Prof. Jacobsen's group develops novel methods, instruments, and analysis approaches for X-ray nanoscale imaging and applies them to biology and environmental science, using the Advanced Photon Source (APS) at Argonne. Directions: (1) Scanning X-ray fluorescence microscopy (SXFM) for organ-wide and nanoscale elemental mapping of metals (zinc, copper, iron) in biological tissues — central to the NIH-funded QE-Map national resource; imaging how metals regulate cellular functions, synaptic zinc signaling, and neurodegenerative disease; (2) X-ray ptychography and coherent diffractive imaging (CDI) for nanoscale biological imaging beyond the diffraction limit with improved dose efficiency; (3) Development of new algorithms, optics (zone plates), and detector systems to push spatial resolution and dose efficiency in X-ray microscopy — including lensless imaging methods and compressed-sensing reconstruction. Joint appointment at Argonne National Laboratory (Argonne Distinguished Fellow); also involved in QE-Map resource with Kozorovitskiy and Hao Zhang (McCormick).

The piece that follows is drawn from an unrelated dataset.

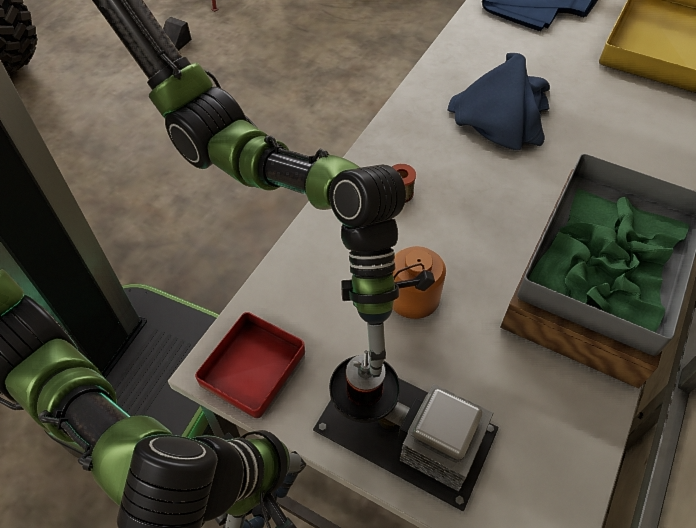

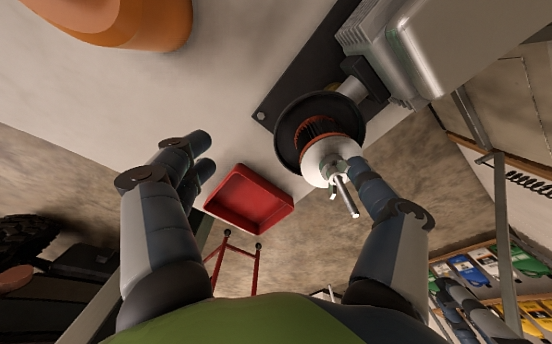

Jamieson's group built the counted single-ion implantation capability that underpins every donor spin qubit made at UNSW and Melbourne: individual P, Sb or Bi ions are implanted into silicon through a nanoscale aperture while on-chip detector electrodes register the electron-hole pairs from each ion stop event, so the number and position of dopants is known rather than assumed. Recent directions extend this to high-atomic-number donors for nuclear-spin qudits, to colour-centre creation in diamond and silicon carbide by counted implantation, and to characterising the damage and charge environment those ions leave behind. The work is fabrication-forward but its scientific content is single-particle detection metrology. Positioned against the established body of NV-ensemble quantum sensing work — DEER, nanoscale NMR and T1 relaxometry protocols operating at pT/sqrt(Hz) field sensitivity — his contribution is upstream: the deterministic creation and validation of the very spin defects whose ensembles are later interrogated by DEER and nanoscale NMR at pT/sqrt(Hz).

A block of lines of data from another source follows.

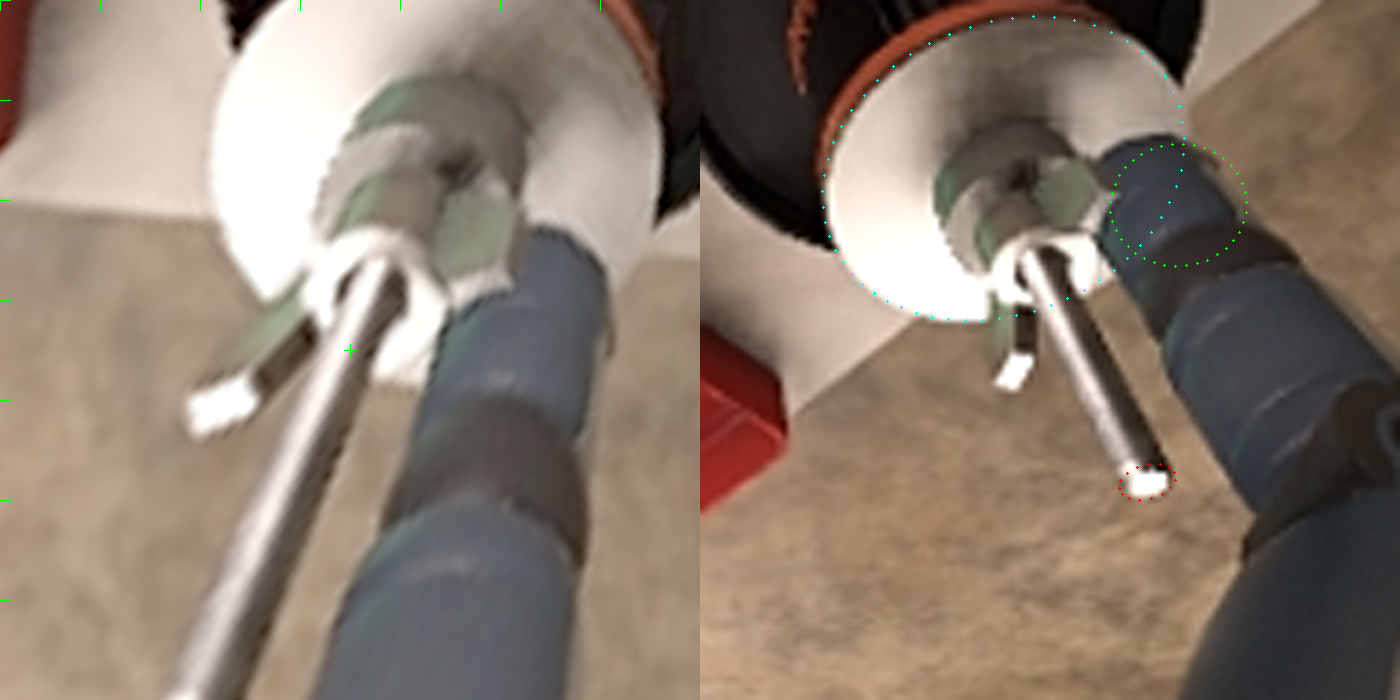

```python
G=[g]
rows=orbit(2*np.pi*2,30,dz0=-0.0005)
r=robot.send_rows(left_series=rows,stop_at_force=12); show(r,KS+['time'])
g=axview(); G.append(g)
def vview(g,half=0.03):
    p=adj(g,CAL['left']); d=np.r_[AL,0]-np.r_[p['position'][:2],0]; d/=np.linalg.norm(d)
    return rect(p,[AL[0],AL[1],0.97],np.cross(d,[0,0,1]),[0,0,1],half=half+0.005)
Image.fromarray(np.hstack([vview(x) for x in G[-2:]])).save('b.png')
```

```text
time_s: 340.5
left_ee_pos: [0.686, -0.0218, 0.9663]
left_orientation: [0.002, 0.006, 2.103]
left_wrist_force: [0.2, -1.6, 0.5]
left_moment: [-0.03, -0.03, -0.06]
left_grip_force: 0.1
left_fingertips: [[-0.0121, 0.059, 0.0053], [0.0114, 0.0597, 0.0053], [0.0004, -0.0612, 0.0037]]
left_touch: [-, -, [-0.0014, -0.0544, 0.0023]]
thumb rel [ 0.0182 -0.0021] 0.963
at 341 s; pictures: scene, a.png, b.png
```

Kobus Kuipers' lab develops and applies near-field optical microscopy to study nanophotonic phenomena with sub-wavelength spatial resolution. Research: (1) near-field imaging of topological photonic states (topological edge and interface modes in photonic crystals); (2) near-field microscopy of plasmonics and nanophotonics; (3) visualizing light transport at the nanoscale. Borderline for quantum sensing but directly relevant to nanophotonic quantum sensing platforms.
Minor directs the National Center for Electron Microscopy at LBNL and develops in-situ TEM methods to observe how materials deform, fracture, and transform under mechanical load, temperature, and other stimuli in real time at atomic resolution.
Prof. Mohseni's group (Bio-inspired Sensors and Optoelectronics) pushes III-V semiconductor photodetector technology toward thermodynamic and quantum limits of photon sensitivity. Key directions: (1) Nanoscale IR photodetectors: shrinking pixel dimensions below the diffraction limit using quantum confinement effects (InGaAs/InAlAs quantum well and dot structures) to improve sensitivity, bandwidth, and resolution simultaneously; (2) Superlattice photomultipliers — high-gain, low-noise avalanche photodetectors at room temperature approaching quantum-limited sensitivity for mid-wave and long-wave infrared detection; (3) Quantum sensing applications including squeezed-light-enhanced thermoreflectance imaging of electronic hotspots, and photon-counting receivers for quantum communications. Co-author on 275+ papers, 33+ US patents; NAI Fellow 2023; W.M. Keck Foundation Award, DARPA YFA, NSF CAREER. Fellow of SPIE and Optica. Also Professor of Physics and Astronomy.